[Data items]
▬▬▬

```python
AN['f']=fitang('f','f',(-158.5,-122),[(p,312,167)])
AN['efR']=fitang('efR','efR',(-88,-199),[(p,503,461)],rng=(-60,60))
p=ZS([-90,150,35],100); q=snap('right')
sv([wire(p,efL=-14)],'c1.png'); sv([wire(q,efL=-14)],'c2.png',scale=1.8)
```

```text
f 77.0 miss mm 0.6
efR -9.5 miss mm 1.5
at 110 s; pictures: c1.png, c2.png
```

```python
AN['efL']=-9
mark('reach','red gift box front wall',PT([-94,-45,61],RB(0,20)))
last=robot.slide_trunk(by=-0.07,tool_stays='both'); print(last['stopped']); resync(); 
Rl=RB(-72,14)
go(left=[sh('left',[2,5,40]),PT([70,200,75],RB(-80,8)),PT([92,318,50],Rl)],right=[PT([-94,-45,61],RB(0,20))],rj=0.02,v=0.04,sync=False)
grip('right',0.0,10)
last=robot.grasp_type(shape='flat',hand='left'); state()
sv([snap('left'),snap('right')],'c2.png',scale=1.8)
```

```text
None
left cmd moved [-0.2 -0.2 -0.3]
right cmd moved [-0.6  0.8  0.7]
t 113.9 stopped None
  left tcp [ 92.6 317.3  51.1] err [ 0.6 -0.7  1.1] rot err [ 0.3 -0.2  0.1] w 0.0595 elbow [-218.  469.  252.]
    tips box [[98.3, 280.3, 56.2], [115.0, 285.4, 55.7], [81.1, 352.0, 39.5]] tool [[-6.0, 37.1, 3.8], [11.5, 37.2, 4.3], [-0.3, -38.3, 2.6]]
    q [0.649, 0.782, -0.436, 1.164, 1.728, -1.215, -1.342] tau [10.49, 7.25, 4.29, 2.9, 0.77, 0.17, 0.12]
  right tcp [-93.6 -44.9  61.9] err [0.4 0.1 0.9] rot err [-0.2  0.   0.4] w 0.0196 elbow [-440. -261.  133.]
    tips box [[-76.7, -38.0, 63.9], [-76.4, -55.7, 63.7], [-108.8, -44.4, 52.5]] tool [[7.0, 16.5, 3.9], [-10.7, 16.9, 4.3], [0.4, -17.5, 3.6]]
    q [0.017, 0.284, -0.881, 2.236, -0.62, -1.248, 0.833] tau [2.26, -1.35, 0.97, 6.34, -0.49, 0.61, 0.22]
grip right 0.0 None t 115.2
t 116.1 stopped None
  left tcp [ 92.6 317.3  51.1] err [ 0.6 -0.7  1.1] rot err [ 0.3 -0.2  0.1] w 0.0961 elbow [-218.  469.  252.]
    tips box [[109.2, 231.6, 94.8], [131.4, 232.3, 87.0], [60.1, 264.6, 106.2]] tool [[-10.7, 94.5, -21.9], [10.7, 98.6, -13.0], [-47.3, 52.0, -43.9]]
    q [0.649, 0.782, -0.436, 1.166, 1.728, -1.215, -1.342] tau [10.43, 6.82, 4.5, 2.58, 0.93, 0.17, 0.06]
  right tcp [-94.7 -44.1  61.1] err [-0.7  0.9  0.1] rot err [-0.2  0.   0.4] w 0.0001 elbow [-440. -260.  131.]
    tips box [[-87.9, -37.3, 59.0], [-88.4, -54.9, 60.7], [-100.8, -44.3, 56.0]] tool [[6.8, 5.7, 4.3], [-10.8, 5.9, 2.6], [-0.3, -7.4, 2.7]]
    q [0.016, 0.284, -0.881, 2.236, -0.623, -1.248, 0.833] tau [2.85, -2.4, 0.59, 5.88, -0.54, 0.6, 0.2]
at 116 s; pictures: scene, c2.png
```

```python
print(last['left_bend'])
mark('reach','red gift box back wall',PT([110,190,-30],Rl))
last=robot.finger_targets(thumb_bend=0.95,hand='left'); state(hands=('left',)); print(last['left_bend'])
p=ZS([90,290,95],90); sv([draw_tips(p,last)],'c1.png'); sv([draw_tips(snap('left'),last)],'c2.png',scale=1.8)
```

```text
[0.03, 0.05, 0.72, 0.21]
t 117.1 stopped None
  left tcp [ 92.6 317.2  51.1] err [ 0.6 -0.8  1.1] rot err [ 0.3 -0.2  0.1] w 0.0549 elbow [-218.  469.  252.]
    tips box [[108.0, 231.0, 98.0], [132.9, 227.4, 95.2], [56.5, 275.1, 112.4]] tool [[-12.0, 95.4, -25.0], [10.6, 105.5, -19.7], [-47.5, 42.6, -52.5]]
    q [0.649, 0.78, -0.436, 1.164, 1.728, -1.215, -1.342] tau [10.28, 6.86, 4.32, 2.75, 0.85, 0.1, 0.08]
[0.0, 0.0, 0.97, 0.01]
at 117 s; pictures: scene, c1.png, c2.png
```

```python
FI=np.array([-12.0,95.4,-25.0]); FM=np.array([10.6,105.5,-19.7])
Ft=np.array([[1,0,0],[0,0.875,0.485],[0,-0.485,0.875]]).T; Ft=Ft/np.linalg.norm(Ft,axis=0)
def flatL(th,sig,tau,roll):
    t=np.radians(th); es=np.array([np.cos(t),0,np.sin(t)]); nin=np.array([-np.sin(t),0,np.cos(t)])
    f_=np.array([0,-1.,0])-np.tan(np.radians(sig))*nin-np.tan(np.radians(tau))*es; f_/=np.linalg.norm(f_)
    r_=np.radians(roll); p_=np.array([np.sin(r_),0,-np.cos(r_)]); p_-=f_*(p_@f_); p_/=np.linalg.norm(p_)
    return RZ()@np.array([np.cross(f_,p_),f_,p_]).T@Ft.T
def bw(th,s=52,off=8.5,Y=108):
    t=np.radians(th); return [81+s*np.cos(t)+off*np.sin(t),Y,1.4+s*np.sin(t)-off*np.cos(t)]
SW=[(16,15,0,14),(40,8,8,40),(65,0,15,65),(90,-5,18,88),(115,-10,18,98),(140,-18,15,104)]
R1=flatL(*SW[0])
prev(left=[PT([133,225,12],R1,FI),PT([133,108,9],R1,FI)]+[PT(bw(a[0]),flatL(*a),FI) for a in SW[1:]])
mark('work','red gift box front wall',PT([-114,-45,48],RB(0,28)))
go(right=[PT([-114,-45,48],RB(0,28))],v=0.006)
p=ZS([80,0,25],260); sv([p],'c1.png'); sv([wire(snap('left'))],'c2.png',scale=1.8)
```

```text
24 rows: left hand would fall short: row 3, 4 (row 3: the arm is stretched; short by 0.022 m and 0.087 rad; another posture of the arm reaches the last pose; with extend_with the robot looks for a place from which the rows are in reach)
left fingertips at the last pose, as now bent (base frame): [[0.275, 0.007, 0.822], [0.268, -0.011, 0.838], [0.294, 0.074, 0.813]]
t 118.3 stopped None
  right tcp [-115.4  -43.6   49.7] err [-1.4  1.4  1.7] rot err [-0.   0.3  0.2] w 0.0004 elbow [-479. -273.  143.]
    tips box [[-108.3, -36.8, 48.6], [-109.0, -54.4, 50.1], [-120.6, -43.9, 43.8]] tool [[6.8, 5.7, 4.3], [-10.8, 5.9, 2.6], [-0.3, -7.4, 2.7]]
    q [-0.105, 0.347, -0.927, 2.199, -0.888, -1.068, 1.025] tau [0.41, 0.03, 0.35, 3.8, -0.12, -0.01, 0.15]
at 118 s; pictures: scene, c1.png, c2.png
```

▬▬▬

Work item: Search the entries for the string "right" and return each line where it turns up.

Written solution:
p=ZS([-90,150,35],100); q=snap('right')
go(left=[sh('left',[2,5,40]),PT([70,200,75],RB(-80,8)),PT([92,318,50],Rl)],right=[PT([-94,-45,61],RB(0,20))],rj=0.02,v=0.04,sync=False)
grip('right',0.0,10)
sv([snap('left'),snap('right')],'c2.png',scale=1.8)
right cmd moved [-0.6  0.8  0.7]
  right tcp [-93.6 -44.9  61.9] err [0.4 0.1 0.9] rot err [-0.2  0.   0.4] w 0.0196 elbow [-440. -261.  133.]
grip right 0.0 None t 115.2
  right tcp [-94.7 -44.1  61.1] err [-0.7  0.9  0.1] rot err [-0.2  0.   0.4] w 0.0001 elbow [-440. -260.  131.]
go(right=[PT([-114,-45,48],RB(0,28))],v=0.006)
  right tcp [-115.4  -43.6   49.7] err [-1.4  1.4  1.7] rot err [-0.   0.3  0.2] w 0.0004 elbow [-479. -273.  143.]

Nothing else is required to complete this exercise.